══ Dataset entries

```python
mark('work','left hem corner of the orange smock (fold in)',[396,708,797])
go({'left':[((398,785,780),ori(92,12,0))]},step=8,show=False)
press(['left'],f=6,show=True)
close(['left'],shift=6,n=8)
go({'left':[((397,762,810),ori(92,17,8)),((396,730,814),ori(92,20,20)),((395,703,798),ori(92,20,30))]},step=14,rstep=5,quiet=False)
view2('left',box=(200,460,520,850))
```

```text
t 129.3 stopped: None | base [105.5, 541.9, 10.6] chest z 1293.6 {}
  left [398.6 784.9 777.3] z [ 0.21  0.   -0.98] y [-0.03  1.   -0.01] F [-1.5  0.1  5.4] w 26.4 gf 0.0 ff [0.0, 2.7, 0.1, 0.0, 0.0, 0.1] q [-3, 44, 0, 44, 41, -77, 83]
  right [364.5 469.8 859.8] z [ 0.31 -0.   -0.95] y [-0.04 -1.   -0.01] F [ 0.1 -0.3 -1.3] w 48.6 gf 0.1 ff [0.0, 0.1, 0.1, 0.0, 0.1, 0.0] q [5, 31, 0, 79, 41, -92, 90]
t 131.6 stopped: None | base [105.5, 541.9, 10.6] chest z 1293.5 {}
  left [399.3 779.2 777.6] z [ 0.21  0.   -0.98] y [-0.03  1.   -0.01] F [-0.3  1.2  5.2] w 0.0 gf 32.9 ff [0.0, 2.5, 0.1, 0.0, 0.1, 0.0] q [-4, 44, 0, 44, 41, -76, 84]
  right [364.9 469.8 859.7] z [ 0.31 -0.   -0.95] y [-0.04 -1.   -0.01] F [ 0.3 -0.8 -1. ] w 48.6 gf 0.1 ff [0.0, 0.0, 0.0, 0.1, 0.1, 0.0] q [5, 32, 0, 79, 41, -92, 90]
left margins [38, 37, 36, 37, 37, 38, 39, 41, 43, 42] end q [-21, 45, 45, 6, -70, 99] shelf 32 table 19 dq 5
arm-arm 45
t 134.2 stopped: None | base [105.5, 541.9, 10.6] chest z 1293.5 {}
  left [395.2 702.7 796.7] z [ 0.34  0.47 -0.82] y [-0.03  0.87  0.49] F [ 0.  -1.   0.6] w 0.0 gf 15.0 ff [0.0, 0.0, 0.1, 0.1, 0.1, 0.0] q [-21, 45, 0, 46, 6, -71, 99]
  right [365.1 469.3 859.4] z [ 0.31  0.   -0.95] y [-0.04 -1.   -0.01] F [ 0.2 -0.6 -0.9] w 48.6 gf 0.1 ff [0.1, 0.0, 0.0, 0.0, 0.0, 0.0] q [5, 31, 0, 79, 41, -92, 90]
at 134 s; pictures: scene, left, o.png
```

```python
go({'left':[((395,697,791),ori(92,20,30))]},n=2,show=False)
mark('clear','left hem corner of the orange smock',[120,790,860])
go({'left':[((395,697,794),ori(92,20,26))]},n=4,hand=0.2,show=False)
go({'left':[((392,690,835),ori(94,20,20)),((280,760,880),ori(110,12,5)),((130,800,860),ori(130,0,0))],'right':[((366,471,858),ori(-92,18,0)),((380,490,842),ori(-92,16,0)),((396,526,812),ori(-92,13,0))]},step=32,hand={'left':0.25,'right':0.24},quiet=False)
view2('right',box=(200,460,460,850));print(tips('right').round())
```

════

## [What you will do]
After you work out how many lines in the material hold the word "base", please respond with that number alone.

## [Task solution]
3